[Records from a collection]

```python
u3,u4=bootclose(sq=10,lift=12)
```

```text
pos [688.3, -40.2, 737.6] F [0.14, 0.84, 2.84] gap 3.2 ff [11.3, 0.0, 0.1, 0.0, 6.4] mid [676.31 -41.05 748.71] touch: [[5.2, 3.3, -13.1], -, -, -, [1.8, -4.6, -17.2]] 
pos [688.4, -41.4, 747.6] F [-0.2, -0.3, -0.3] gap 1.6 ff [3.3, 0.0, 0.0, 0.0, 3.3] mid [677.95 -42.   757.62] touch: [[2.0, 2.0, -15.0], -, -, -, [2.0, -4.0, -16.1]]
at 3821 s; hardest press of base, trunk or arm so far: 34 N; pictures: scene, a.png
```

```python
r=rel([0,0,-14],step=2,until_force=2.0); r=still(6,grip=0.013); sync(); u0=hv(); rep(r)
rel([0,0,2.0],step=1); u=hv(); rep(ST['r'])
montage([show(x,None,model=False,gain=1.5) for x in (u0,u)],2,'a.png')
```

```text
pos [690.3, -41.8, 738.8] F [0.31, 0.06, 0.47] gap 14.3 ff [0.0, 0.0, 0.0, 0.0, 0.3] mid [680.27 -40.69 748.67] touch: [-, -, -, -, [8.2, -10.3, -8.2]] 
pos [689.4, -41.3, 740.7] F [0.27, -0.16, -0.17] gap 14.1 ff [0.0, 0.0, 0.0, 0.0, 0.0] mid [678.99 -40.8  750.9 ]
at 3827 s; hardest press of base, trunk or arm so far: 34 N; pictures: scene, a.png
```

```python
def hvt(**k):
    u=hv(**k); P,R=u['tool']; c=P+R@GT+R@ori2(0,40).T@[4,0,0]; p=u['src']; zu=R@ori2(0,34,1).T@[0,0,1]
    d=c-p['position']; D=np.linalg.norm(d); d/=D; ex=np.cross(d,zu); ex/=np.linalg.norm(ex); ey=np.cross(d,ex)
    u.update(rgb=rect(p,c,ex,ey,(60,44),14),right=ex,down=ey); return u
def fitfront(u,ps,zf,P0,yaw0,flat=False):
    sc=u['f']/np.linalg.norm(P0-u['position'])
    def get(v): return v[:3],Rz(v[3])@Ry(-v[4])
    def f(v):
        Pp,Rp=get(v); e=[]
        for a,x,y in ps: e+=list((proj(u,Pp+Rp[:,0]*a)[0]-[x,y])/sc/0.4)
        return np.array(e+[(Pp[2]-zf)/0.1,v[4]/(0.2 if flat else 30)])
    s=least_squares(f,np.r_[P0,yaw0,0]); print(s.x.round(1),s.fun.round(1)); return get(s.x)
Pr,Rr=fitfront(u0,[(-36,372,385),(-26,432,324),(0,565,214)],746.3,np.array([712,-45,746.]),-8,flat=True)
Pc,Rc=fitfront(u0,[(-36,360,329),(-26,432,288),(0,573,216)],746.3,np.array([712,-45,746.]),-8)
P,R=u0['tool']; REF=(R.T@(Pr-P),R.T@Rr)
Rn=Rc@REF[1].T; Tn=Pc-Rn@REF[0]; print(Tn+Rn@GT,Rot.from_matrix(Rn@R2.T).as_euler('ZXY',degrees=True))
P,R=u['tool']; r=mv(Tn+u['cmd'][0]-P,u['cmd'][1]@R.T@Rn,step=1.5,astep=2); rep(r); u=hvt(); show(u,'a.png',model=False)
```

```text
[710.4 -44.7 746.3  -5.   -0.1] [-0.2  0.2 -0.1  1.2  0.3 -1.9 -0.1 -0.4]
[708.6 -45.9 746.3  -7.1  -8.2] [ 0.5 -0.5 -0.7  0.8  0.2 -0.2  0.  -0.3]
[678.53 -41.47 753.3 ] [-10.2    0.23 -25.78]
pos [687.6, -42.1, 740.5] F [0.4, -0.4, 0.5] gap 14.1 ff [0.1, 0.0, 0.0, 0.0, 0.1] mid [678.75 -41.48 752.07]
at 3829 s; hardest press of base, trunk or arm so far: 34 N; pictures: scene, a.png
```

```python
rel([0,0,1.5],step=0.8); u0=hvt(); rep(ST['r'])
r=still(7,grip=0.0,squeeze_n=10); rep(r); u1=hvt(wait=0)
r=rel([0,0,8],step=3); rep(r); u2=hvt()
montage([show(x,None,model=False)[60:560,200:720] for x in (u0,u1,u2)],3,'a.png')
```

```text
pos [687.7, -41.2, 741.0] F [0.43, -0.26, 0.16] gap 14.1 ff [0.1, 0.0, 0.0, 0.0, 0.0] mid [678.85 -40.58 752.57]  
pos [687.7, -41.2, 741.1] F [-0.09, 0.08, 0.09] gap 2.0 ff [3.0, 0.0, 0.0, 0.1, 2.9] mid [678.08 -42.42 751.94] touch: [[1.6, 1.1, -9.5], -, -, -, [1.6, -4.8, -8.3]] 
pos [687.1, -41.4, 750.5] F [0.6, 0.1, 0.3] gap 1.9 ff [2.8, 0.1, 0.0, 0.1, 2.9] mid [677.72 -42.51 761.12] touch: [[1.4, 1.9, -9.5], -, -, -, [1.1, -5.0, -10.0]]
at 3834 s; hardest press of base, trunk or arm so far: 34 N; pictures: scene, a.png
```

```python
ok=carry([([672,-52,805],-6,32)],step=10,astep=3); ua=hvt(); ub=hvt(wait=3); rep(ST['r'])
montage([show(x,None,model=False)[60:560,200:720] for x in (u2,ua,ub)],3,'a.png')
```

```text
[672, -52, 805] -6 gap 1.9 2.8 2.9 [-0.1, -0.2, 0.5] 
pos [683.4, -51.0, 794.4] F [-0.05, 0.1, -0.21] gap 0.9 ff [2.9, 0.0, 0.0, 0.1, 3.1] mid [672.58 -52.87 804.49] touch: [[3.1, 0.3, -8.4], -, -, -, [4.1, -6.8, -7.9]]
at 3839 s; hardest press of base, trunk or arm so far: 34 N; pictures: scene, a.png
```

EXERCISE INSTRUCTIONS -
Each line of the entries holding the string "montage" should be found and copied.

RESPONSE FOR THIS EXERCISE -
montage([show(x,None,model=False,gain=1.5) for x in (u0,u)],2,'a.png')
montage([show(x,None,model=False)[60:560,200:720] for x in (u0,u1,u2)],3,'a.png')
montage([show(x,None,model=False)[60:560,200:720] for x in (u2,ua,ub)],3,'a.png')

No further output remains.